I had heard about ''Merch'' from Kate for months. Mercedes had moved into my daughter's French-immersion class in Victoria, Canada earlier that year, a new kid thrown among a tight group of students who had been together since kindergarten. Soon she was among the most popular in the crowd. All the boys had a crush on her, and all the girls wanted to be her friend, consulting her on hair and clothes and music and all the things 12-year-old girls spend so much time talking about. Kate would say, ''Merch says this'' and ''Merch does that.''
But this was the first time I'd had a good look at her. And I thought: What a beautiful girl. What eyes! She had a big smile and a big laugh for someone so petite and delicate. The other girls towered over her.
Over the next 18 months, I got to know her, driving her in a carpool to dance class each week, often hosting the sleepovers that seemed to occur almost every weekend at someone's home.
This is the Mercedes I knew: an adventurous, outgoing sprite who loved to shop and socialise, excelled at dance, loved to try out new hairstyles. My daughter Maddy, two years younger than Kate, idolised Merch because, unlike with some of the older girls, when Merch came over, Maddy wasn't excluded. Merch would brush Maddy's hair and give her a new hairstyle and include her in all the talk.
A video of Mercedes from a school camping trip last year shows her sitting by the campfire at night, stuffing one marshmallow after another into her mouth until she reaches an astonishing ten, cheeks puffed out like a crazy chipmunk, and her classmates doubling over in laughter. That was a typical Mercedes moment: an imp with eyes dancing in merriment, playing the crowd.
A few times, on dance-class nights, her mother, Sherry, would call to say she couldn't get away from work just yet.
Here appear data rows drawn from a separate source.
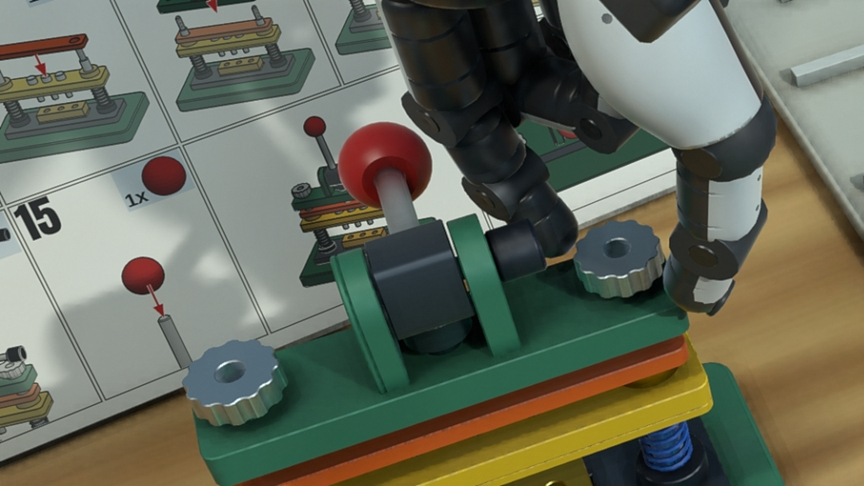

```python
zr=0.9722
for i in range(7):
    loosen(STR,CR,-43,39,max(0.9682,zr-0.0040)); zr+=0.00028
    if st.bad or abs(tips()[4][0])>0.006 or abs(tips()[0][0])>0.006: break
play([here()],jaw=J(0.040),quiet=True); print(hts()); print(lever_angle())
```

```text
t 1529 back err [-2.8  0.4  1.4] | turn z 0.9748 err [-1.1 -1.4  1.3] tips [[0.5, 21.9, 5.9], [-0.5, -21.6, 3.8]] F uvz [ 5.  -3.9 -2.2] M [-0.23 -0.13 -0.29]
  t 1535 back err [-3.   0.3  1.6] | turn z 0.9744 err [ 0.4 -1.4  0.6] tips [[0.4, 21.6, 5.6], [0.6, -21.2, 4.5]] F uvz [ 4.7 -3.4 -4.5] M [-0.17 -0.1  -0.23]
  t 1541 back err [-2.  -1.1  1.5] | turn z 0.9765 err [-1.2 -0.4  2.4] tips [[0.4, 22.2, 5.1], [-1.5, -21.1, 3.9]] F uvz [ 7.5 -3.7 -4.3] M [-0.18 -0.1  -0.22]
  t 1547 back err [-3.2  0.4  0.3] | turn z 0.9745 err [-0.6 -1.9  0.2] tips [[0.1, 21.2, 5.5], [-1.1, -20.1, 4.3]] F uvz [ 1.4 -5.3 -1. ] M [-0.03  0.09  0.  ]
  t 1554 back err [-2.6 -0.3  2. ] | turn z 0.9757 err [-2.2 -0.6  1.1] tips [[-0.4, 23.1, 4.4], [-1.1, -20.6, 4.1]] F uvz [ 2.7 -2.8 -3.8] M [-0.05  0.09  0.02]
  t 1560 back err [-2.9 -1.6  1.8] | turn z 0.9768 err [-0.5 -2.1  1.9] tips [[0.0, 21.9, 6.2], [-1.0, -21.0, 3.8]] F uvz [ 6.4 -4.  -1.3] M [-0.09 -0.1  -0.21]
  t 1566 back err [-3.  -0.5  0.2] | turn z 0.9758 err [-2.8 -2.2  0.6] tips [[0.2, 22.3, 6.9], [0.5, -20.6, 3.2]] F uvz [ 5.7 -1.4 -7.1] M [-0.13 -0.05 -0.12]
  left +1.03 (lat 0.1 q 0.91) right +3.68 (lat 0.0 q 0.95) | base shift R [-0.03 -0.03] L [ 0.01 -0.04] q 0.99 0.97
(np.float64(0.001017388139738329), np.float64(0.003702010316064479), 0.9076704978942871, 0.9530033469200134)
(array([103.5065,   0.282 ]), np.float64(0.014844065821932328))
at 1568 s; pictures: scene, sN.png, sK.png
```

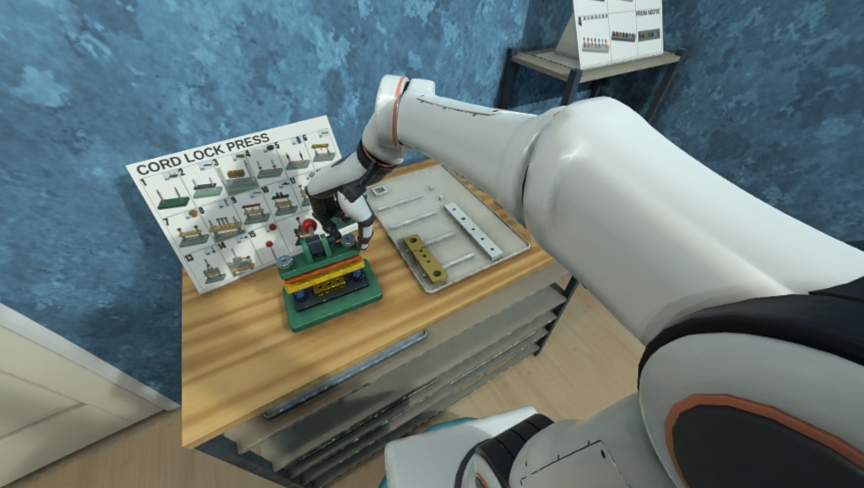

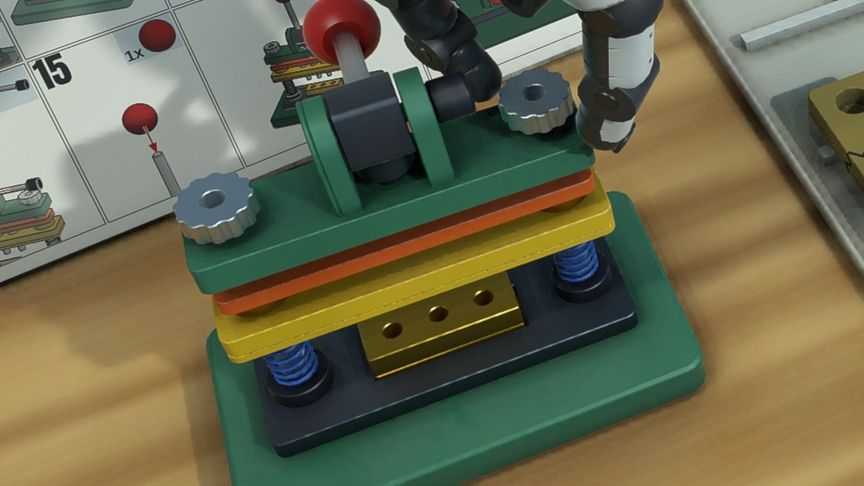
Could Mercedes stay with us until she could pick her up? Sherry worked at a downtown funeral home as a mortician. I knew her call meant a family was having trouble with a death and she needed to spend extra time with them. ''Of course,'' I'd say, knowing first-hand the juggle working mothers do to keep children safe, with friends.
Sherry was a hardworking, strong mother of three. Along with Mercedes, she had two sons: Chris, a married adult, and Kody, a year older than Mercedes. Sherry bravely left an unhealthy relationship with Mercedes's father to forge a new life on her own in Victoria with her two younger children. They lived in the suburbs, but Sherry wanted Mercedes to have the benefits of a French-immersion programme near her work, and that meant a long commute to and from town for the two of them every day.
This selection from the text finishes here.